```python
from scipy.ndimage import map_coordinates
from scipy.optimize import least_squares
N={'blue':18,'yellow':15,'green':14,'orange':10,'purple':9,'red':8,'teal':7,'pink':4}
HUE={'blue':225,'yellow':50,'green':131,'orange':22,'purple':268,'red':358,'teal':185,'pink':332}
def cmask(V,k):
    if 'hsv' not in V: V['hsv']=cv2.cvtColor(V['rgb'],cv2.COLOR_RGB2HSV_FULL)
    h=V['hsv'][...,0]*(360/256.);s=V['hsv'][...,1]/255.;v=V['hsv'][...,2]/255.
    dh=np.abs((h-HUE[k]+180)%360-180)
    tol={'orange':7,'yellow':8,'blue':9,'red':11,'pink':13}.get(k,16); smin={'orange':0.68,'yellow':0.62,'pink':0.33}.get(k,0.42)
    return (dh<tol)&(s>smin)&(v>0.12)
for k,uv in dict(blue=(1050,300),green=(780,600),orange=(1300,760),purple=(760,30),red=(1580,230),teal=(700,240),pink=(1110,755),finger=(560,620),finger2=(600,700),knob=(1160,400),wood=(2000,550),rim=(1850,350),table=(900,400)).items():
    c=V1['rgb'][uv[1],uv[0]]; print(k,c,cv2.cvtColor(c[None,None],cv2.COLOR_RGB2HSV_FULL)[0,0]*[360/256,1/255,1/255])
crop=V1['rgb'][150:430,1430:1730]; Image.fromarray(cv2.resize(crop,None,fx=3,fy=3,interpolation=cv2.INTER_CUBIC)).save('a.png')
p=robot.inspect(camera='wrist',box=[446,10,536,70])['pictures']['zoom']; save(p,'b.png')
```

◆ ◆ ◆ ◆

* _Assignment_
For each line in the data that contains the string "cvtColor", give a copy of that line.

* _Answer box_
    if 'hsv' not in V: V['hsv']=cv2.cvtColor(V['rgb'],cv2.COLOR_RGB2HSV_FULL)
    c=V1['rgb'][uv[1],uv[0]]; print(k,c,cv2.cvtColor(c[None,None],cv2.COLOR_RGB2HSV_FULL)[0,0]*[360/256,1/255,1/255])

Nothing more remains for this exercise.